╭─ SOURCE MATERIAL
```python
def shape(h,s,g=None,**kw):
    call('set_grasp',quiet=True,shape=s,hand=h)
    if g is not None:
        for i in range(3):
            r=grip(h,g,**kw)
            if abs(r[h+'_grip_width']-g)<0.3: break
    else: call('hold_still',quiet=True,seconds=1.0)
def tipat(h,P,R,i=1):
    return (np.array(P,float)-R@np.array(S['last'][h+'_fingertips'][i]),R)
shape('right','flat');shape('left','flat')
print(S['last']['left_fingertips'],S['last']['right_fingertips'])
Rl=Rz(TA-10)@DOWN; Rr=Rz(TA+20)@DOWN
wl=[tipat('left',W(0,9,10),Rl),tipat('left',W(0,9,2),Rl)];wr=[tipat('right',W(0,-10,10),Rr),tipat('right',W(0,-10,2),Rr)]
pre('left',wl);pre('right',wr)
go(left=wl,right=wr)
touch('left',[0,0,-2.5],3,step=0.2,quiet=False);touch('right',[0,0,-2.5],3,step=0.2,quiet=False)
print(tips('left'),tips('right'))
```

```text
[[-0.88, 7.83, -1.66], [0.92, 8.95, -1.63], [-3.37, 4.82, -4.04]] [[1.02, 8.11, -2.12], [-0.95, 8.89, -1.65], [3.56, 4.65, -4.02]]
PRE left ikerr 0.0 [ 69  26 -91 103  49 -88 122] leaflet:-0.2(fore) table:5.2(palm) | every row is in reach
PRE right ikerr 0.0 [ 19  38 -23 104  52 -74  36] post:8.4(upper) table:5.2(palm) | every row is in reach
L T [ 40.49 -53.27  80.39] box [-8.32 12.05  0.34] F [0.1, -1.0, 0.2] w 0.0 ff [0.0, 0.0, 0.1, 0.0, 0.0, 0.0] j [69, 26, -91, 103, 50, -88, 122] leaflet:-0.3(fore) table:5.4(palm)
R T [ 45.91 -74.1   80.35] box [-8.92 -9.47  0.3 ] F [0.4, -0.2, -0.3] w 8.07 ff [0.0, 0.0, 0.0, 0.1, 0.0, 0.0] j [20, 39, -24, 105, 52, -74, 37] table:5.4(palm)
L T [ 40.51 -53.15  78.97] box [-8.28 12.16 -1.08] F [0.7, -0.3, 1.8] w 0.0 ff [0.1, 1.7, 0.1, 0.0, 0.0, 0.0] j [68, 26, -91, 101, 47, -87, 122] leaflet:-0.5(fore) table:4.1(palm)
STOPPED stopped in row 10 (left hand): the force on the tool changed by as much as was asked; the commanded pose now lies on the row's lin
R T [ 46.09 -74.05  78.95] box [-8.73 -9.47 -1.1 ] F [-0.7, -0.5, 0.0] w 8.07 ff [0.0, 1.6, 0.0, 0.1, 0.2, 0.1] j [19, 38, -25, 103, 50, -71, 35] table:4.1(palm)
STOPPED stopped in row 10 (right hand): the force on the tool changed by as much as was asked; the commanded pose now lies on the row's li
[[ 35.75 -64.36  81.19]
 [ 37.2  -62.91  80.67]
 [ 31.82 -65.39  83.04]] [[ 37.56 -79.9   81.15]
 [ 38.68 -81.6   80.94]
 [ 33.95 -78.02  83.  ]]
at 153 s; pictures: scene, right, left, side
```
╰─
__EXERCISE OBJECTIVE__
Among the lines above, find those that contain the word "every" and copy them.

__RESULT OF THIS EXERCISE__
PRE left ikerr 0.0 [ 69  26 -91 103  49 -88 122] leaflet:-0.2(fore) table:5.2(palm) | every row is in reach
PRE right ikerr 0.0 [ 19  38 -23 104  52 -74  36] post:8.4(upper) table:5.2(palm) | every row is in reach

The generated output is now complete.